Hascombe is a nineteenth-century hill station garden located at Mount Macedon in Victoria, Australia. The 11 hectare garden, located on Alton Road, is regarded as one of Victoria's finest and is listed on the Register of the National Estate.

==History==
R.L.J. Elery, the original owner, constructed a villa on the site in the 1870s. The garden was significantly expanded by R.S. Whiting who blended his design with the natural landscape of the creek and its backdrop of blackwoods and tree ferns.
In the 1930s the owner at the time, S.Ricketson installed a log cabin, tennis courts and a Douglas Pine plantation.
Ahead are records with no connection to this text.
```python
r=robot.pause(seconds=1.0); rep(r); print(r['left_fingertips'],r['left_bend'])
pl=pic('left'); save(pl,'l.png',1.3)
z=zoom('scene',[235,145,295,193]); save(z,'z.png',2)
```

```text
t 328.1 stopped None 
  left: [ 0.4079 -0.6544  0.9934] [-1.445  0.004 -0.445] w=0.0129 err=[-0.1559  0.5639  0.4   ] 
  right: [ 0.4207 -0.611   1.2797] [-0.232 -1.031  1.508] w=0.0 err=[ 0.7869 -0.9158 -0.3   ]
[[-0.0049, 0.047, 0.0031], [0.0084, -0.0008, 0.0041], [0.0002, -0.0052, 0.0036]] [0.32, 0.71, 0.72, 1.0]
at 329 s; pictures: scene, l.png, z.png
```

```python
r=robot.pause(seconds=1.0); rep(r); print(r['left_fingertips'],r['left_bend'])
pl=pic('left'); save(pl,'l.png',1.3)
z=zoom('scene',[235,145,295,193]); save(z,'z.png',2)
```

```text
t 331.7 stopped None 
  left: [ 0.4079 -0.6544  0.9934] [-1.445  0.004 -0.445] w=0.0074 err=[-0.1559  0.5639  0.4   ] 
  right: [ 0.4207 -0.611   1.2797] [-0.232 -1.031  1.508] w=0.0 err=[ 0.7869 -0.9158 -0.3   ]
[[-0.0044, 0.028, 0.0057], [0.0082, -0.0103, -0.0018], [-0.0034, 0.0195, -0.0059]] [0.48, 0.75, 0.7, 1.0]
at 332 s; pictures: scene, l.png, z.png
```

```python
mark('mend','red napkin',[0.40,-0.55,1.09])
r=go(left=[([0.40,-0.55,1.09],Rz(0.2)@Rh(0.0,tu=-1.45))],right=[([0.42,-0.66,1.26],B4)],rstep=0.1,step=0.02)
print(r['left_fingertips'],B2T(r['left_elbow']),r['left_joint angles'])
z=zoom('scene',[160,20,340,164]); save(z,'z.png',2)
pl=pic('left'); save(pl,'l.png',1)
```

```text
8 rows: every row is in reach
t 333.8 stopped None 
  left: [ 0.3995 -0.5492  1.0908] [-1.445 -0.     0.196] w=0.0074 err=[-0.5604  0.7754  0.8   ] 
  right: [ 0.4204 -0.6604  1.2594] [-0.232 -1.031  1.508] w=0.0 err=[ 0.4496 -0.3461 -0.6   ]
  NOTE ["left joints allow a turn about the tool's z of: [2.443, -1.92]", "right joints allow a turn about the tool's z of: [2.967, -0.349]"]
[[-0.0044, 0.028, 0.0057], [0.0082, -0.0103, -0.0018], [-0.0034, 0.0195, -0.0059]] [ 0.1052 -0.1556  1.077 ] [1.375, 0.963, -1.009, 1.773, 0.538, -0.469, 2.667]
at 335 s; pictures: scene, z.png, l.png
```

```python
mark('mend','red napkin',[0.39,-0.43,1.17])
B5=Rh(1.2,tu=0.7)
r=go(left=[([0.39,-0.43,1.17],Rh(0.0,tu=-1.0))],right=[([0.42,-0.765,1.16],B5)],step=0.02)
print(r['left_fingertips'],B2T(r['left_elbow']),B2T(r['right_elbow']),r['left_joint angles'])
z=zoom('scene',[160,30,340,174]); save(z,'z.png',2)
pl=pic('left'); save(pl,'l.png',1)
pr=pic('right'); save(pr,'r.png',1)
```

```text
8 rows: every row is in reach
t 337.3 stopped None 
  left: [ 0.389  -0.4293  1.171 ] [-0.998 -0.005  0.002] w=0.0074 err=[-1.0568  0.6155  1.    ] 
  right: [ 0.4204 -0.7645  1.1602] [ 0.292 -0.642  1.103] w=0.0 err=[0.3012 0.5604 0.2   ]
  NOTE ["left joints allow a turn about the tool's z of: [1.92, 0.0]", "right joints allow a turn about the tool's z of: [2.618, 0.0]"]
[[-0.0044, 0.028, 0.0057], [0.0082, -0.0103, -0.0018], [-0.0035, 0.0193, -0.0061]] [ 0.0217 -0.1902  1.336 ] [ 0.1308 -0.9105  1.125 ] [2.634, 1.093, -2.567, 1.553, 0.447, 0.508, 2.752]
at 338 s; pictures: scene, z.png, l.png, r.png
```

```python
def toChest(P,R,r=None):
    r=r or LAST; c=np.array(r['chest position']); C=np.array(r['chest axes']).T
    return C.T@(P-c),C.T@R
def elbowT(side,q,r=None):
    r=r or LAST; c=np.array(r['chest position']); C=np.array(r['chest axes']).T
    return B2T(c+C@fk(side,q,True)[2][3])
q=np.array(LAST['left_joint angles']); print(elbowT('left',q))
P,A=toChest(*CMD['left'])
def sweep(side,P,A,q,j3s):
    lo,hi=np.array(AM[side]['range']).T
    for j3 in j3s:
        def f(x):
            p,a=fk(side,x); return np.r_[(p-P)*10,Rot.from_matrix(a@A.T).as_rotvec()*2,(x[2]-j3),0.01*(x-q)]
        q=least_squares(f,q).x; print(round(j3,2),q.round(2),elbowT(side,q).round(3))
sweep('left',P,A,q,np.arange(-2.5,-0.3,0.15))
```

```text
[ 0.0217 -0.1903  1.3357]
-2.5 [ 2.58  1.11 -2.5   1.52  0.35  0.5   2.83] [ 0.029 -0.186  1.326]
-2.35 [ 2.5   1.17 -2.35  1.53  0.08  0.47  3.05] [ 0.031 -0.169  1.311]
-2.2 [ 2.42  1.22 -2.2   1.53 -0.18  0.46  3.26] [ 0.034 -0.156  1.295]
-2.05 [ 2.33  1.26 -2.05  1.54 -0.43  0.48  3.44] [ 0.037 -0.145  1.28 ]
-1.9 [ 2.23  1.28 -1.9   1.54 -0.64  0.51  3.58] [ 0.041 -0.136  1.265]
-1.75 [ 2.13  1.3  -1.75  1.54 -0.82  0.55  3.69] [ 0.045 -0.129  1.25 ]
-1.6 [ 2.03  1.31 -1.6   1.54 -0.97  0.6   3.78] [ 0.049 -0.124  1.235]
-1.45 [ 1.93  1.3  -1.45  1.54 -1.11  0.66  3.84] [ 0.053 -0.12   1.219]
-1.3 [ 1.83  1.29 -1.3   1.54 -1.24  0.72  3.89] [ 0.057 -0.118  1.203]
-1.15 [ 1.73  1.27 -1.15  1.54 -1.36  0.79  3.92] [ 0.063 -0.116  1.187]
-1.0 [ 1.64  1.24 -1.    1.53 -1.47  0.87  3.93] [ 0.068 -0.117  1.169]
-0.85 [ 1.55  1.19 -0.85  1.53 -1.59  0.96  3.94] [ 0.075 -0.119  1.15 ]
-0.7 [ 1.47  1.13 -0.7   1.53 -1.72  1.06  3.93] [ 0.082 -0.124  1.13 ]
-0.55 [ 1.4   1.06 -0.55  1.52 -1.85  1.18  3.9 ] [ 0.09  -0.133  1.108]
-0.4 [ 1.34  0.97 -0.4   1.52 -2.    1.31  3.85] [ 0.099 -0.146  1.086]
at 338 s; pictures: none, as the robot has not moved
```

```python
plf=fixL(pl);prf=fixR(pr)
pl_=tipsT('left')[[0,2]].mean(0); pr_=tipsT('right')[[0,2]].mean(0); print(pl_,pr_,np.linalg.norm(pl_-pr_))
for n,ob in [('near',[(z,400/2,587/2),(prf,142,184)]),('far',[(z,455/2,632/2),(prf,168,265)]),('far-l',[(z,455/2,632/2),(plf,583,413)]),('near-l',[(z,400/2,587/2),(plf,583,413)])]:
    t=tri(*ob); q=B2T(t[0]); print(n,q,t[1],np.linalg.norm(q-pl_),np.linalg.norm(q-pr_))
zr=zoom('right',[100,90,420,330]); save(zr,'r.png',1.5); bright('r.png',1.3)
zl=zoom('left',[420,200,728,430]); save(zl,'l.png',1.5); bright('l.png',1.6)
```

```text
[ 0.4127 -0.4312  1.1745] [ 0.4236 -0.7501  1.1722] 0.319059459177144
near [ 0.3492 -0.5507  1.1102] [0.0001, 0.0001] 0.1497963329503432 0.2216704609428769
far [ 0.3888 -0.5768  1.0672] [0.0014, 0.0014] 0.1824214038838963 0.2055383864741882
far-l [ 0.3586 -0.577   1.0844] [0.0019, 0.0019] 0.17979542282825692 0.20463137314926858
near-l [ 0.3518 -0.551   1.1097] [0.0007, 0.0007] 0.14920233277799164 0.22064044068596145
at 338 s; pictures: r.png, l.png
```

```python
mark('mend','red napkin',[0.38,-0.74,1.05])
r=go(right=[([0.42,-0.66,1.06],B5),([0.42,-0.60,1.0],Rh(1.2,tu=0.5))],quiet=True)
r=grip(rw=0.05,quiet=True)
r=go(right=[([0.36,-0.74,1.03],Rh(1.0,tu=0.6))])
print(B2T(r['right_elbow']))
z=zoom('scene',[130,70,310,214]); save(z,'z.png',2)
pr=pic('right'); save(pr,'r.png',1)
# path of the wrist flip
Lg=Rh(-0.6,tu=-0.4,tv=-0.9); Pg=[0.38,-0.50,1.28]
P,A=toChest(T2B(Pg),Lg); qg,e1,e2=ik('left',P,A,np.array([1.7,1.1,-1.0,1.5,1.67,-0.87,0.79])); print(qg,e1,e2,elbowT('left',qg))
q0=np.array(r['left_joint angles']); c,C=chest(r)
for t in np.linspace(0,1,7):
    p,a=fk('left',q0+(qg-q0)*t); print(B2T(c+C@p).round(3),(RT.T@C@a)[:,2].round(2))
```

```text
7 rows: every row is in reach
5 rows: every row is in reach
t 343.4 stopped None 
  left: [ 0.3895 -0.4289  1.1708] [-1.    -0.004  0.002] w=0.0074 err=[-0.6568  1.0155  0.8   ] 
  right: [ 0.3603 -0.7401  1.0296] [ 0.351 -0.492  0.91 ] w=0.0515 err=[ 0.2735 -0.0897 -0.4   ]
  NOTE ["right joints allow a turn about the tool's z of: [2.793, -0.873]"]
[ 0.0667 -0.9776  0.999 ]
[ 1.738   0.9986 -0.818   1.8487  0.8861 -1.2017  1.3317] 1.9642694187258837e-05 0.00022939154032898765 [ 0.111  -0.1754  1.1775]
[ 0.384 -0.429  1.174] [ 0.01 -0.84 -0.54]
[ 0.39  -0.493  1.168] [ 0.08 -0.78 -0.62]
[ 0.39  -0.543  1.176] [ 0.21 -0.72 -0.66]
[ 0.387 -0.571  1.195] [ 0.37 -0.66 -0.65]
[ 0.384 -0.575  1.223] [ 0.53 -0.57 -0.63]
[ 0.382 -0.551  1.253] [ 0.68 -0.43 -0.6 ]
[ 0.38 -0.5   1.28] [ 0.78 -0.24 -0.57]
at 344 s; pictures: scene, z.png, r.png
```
The garden was further developed by Sir Thomas and Lady Ramsay from the 1930s to 1989 when the garden was purchased by Paula and Lindsay Fox.

==Layout==
The garden consists of a number of terraced levels with stone retaining walls. A system of pathways and steps link the various levels.

==Planting==
The garden has a holly and linden walk, hedges comprising Pittosporum, Viburnum, Ilex and Eucryphia species. A "Picking Garden" displays a range of colourful flower varieties, while the "Woodland Garden" showcases spring bulbs.

Notable trees include a 100-year-old Horizontal Elm (Ulmus glabra 'Horizontalis') a Himalayan Fir (Abies pindrow) and a Cappadocian Maple (Acer cappadocicum).